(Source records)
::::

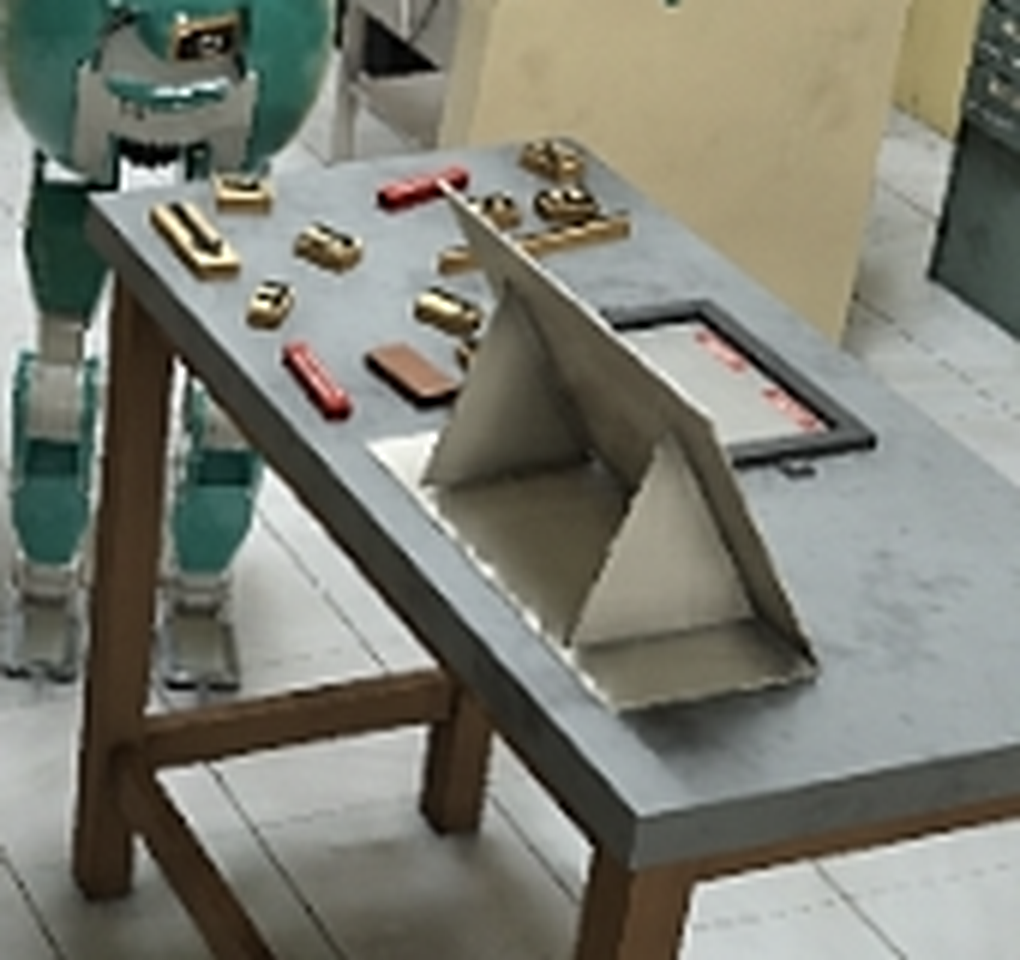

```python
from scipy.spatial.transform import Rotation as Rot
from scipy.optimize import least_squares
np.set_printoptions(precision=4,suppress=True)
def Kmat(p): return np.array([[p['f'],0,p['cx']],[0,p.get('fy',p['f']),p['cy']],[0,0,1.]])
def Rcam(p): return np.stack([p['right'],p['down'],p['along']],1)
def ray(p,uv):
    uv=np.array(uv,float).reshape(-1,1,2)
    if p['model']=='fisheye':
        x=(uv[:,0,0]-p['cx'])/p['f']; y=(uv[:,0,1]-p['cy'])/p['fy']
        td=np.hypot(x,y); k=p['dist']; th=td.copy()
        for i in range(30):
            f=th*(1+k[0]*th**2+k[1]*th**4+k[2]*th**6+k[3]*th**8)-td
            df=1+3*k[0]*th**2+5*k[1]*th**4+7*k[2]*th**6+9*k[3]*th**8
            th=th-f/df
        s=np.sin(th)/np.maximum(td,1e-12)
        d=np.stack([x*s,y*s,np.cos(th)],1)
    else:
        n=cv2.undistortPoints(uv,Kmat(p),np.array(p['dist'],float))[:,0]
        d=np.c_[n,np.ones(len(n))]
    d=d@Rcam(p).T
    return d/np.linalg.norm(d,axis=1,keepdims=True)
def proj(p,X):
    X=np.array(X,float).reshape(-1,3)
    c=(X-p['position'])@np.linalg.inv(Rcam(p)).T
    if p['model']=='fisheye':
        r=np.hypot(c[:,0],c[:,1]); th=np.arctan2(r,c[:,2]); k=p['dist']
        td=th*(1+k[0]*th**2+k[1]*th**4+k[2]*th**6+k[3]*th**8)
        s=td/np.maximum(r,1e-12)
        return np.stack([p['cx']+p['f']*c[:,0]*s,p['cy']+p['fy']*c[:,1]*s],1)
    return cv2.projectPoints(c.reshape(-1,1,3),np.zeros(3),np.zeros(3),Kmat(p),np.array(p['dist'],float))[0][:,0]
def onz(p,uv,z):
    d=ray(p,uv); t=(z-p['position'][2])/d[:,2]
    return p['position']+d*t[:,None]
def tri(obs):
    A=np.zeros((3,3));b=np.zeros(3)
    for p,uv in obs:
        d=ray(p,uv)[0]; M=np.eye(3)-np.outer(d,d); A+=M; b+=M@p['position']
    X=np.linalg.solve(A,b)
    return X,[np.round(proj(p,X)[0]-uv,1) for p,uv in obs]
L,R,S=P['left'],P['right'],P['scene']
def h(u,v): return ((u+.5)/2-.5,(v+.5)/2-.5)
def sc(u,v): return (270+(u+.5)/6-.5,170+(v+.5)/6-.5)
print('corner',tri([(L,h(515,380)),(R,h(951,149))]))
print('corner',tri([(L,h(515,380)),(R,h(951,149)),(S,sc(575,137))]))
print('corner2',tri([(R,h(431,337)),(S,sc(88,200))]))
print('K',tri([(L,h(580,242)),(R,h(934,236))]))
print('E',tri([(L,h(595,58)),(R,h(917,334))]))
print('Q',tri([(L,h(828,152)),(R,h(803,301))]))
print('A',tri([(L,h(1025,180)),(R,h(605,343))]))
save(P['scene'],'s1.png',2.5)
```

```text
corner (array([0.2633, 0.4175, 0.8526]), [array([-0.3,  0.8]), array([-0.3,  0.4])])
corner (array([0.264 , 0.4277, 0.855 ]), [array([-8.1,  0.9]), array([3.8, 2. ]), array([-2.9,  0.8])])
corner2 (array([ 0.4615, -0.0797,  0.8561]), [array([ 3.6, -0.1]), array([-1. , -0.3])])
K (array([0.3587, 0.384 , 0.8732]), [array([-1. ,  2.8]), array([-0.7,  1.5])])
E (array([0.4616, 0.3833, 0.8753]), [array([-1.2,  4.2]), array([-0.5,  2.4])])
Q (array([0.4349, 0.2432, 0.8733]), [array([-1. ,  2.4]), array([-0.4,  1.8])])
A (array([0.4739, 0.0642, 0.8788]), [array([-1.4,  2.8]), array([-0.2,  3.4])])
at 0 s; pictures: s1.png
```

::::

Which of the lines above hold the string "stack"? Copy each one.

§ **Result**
def Rcam(p): return np.stack([p['right'],p['down'],p['along']],1)
        d=np.stack([x*s,y*s,np.cos(th)],1)
        return np.stack([p['cx']+p['f']*c[:,0]*s,p['cy']+p['fy']*c[:,1]*s],1)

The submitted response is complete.